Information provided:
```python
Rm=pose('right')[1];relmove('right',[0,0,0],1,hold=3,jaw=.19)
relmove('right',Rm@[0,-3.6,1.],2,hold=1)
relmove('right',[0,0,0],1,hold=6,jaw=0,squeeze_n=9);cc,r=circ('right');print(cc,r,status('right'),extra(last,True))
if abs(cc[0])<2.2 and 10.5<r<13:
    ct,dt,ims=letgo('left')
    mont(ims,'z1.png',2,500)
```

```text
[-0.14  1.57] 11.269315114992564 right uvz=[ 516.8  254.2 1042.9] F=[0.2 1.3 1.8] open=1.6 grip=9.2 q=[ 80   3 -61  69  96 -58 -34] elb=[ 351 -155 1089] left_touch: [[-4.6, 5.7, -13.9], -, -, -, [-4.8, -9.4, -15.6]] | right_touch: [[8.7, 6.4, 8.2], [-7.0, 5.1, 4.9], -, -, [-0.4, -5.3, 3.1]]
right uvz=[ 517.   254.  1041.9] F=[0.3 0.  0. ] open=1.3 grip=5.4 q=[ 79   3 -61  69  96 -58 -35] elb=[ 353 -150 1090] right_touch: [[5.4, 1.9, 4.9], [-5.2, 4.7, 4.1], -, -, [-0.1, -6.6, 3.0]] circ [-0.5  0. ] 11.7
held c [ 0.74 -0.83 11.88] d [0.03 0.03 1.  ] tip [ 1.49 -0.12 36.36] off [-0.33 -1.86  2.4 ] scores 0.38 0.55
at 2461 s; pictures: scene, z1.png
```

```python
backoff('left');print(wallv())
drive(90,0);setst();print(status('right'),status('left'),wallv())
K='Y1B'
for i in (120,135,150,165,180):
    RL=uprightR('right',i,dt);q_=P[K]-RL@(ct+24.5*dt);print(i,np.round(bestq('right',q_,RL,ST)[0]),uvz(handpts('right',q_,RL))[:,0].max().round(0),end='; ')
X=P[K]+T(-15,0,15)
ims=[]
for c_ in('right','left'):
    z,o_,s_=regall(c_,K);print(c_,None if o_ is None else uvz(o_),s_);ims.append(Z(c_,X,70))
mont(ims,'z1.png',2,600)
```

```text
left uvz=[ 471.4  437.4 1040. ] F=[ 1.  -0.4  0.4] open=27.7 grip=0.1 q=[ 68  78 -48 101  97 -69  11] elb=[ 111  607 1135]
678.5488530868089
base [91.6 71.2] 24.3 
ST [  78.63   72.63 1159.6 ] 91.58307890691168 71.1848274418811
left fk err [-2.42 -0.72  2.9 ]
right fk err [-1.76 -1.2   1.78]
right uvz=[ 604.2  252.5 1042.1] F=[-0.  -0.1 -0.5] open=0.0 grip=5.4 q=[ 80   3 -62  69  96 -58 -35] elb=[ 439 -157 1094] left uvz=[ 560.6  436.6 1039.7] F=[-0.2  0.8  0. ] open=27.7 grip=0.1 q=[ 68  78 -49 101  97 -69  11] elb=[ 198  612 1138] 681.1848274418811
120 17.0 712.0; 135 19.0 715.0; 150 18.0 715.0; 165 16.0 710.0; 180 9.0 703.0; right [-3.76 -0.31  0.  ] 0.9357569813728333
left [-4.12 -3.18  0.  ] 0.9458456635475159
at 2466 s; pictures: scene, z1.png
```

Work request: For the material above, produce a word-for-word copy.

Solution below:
```python
Rm=pose('right')[1];relmove('right',[0,0,0],1,hold=3,jaw=.19)
relmove('right',Rm@[0,-3.6,1.],2,hold=1)
relmove('right',[0,0,0],1,hold=6,jaw=0,squeeze_n=9);cc,r=circ('right');print(cc,r,status('right'),extra(last,True))
if abs(cc[0])<2.2 and 10.5<r<13:
    ct,dt,ims=letgo('left')
    mont(ims,'z1.png',2,500)
```

```text
[-0.14  1.57] 11.269315114992564 right uvz=[ 516.8  254.2 1042.9] F=[0.2 1.3 1.8] open=1.6 grip=9.2 q=[ 80   3 -61  69  96 -58 -34] elb=[ 351 -155 1089] left_touch: [[-4.6, 5.7, -13.9], -, -, -, [-4.8, -9.4, -15.6]] | right_touch: [[8.7, 6.4, 8.2], [-7.0, 5.1, 4.9], -, -, [-0.4, -5.3, 3.1]]
right uvz=[ 517.   254.  1041.9] F=[0.3 0.  0. ] open=1.3 grip=5.4 q=[ 79   3 -61  69  96 -58 -35] elb=[ 353 -150 1090] right_touch: [[5.4, 1.9, 4.9], [-5.2, 4.7, 4.1], -, -, [-0.1, -6.6, 3.0]] circ [-0.5  0. ] 11.7
held c [ 0.74 -0.83 11.88] d [0.03 0.03 1.  ] tip [ 1.49 -0.12 36.36] off [-0.33 -1.86  2.4 ] scores 0.38 0.55
at 2461 s; pictures: scene, z1.png
```

```python
backoff('left');print(wallv())
drive(90,0);setst();print(status('right'),status('left'),wallv())
K='Y1B'
for i in (120,135,150,165,180):
    RL=uprightR('right',i,dt);q_=P[K]-RL@(ct+24.5*dt);print(i,np.round(bestq('right',q_,RL,ST)[0]),uvz(handpts('right',q_,RL))[:,0].max().round(0),end='; ')
X=P[K]+T(-15,0,15)
ims=[]
for c_ in('right','left'):
    z,o_,s_=regall(c_,K);print(c_,None if o_ is None else uvz(o_),s_);ims.append(Z(c_,X,70))
mont(ims,'z1.png',2,600)
```

```text
left uvz=[ 471.4  437.4 1040. ] F=[ 1.  -0.4  0.4] open=27.7 grip=0.1 q=[ 68  78 -48 101  97 -69  11] elb=[ 111  607 1135]
678.5488530868089
base [91.6 71.2] 24.3 
ST [  78.63   72.63 1159.6 ] 91.58307890691168 71.1848274418811
left fk err [-2.42 -0.72  2.9 ]
right fk err [-1.76 -1.2   1.78]
right uvz=[ 604.2  252.5 1042.1] F=[-0.  -0.1 -0.5] open=0.0 grip=5.4 q=[ 80   3 -62  69  96 -58 -35] elb=[ 439 -157 1094] left uvz=[ 560.6  436.6 1039.7] F=[-0.2  0.8  0. ] open=27.7 grip=0.1 q=[ 68  78 -49 101  97 -69  11] elb=[ 198  612 1138] 681.1848274418811
120 17.0 712.0; 135 19.0 715.0; 150 18.0 715.0; 165 16.0 710.0; 180 9.0 703.0; right [-3.76 -0.31  0.  ] 0.9357569813728333
left [-4.12 -3.18  0.  ] 0.9458456635475159
at 2466 s; pictures: scene, z1.png
```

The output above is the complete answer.